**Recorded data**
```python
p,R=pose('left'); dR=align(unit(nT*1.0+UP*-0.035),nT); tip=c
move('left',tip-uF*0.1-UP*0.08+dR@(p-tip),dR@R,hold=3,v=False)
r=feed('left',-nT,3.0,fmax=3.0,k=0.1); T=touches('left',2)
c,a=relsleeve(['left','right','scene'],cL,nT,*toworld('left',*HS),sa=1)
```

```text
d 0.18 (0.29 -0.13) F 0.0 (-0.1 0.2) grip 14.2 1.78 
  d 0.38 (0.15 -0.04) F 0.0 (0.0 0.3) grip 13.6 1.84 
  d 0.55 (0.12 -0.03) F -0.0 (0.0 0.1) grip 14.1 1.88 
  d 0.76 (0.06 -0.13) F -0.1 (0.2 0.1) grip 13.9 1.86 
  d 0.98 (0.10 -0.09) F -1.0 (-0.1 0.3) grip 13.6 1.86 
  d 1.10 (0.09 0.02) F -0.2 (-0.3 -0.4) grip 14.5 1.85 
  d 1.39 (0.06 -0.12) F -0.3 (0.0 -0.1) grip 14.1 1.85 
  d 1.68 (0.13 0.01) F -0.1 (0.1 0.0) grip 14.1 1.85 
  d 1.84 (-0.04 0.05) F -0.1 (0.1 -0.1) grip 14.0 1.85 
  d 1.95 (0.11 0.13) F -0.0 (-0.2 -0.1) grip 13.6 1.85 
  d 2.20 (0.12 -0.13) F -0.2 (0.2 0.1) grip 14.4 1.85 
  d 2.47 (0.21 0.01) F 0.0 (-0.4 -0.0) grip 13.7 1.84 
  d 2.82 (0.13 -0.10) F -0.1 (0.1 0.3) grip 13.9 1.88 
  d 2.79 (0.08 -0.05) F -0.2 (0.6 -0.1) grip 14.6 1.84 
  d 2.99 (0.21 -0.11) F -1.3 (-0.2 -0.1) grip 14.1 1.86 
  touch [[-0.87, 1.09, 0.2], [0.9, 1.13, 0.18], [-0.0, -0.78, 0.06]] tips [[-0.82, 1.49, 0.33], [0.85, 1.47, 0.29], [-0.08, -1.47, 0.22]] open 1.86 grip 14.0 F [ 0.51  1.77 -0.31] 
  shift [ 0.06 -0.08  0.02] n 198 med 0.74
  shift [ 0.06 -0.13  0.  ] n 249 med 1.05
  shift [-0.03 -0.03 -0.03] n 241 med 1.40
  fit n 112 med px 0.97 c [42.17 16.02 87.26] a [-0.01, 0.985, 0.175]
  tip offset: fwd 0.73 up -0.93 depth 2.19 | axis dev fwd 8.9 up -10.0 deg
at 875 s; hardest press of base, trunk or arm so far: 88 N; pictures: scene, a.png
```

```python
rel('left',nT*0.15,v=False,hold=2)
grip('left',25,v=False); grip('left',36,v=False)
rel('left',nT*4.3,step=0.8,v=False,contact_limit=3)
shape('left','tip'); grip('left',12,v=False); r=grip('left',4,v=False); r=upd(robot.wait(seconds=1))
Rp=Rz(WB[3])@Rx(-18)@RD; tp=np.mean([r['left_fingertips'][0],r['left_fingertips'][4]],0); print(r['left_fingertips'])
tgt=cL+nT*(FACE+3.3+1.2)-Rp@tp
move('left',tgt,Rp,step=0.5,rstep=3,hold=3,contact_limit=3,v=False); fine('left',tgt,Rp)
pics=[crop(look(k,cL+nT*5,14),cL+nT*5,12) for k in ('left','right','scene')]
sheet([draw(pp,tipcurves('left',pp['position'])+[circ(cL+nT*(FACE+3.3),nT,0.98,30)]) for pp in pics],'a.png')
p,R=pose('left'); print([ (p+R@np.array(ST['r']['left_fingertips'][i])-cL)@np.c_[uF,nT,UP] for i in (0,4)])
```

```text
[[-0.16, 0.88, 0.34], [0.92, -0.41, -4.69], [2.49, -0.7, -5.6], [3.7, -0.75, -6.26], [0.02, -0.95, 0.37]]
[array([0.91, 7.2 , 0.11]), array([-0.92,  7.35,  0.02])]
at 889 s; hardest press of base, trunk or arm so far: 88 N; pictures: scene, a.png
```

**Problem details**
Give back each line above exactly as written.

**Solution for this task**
```python
p,R=pose('left'); dR=align(unit(nT*1.0+UP*-0.035),nT); tip=c
move('left',tip-uF*0.1-UP*0.08+dR@(p-tip),dR@R,hold=3,v=False)
r=feed('left',-nT,3.0,fmax=3.0,k=0.1); T=touches('left',2)
c,a=relsleeve(['left','right','scene'],cL,nT,*toworld('left',*HS),sa=1)
```

```text
d 0.18 (0.29 -0.13) F 0.0 (-0.1 0.2) grip 14.2 1.78 
  d 0.38 (0.15 -0.04) F 0.0 (0.0 0.3) grip 13.6 1.84 
  d 0.55 (0.12 -0.03) F -0.0 (0.0 0.1) grip 14.1 1.88 
  d 0.76 (0.06 -0.13) F -0.1 (0.2 0.1) grip 13.9 1.86 
  d 0.98 (0.10 -0.09) F -1.0 (-0.1 0.3) grip 13.6 1.86 
  d 1.10 (0.09 0.02) F -0.2 (-0.3 -0.4) grip 14.5 1.85 
  d 1.39 (0.06 -0.12) F -0.3 (0.0 -0.1) grip 14.1 1.85 
  d 1.68 (0.13 0.01) F -0.1 (0.1 0.0) grip 14.1 1.85 
  d 1.84 (-0.04 0.05) F -0.1 (0.1 -0.1) grip 14.0 1.85 
  d 1.95 (0.11 0.13) F -0.0 (-0.2 -0.1) grip 13.6 1.85 
  d 2.20 (0.12 -0.13) F -0.2 (0.2 0.1) grip 14.4 1.85 
  d 2.47 (0.21 0.01) F 0.0 (-0.4 -0.0) grip 13.7 1.84 
  d 2.82 (0.13 -0.10) F -0.1 (0.1 0.3) grip 13.9 1.88 
  d 2.79 (0.08 -0.05) F -0.2 (0.6 -0.1) grip 14.6 1.84 
  d 2.99 (0.21 -0.11) F -1.3 (-0.2 -0.1) grip 14.1 1.86 
  touch [[-0.87, 1.09, 0.2], [0.9, 1.13, 0.18], [-0.0, -0.78, 0.06]] tips [[-0.82, 1.49, 0.33], [0.85, 1.47, 0.29], [-0.08, -1.47, 0.22]] open 1.86 grip 14.0 F [ 0.51  1.77 -0.31] 
  shift [ 0.06 -0.08  0.02] n 198 med 0.74
  shift [ 0.06 -0.13  0.  ] n 249 med 1.05
  shift [-0.03 -0.03 -0.03] n 241 med 1.40
  fit n 112 med px 0.97 c [42.17 16.02 87.26] a [-0.01, 0.985, 0.175]
  tip offset: fwd 0.73 up -0.93 depth 2.19 | axis dev fwd 8.9 up -10.0 deg
at 875 s; hardest press of base, trunk or arm so far: 88 N; pictures: scene, a.png
```

```python
rel('left',nT*0.15,v=False,hold=2)
grip('left',25,v=False); grip('left',36,v=False)
rel('left',nT*4.3,step=0.8,v=False,contact_limit=3)
shape('left','tip'); grip('left',12,v=False); r=grip('left',4,v=False); r=upd(robot.wait(seconds=1))
Rp=Rz(WB[3])@Rx(-18)@RD; tp=np.mean([r['left_fingertips'][0],r['left_fingertips'][4]],0); print(r['left_fingertips'])
tgt=cL+nT*(FACE+3.3+1.2)-Rp@tp
move('left',tgt,Rp,step=0.5,rstep=3,hold=3,contact_limit=3,v=False); fine('left',tgt,Rp)
pics=[crop(look(k,cL+nT*5,14),cL+nT*5,12) for k in ('left','right','scene')]
sheet([draw(pp,tipcurves('left',pp['position'])+[circ(cL+nT*(FACE+3.3),nT,0.98,30)]) for pp in pics],'a.png')
p,R=pose('left'); print([ (p+R@np.array(ST['r']['left_fingertips'][i])-cL)@np.c_[uF,nT,UP] for i in (0,4)])
```

```text
[[-0.16, 0.88, 0.34], [0.92, -0.41, -4.69], [2.49, -0.7, -5.6], [3.7, -0.75, -6.26], [0.02, -0.95, 0.37]]
[array([0.91, 7.2 , 0.11]), array([-0.92,  7.35,  0.02])]
at 889 s; hardest press of base, trunk or arm so far: 88 N; pictures: scene, a.png
```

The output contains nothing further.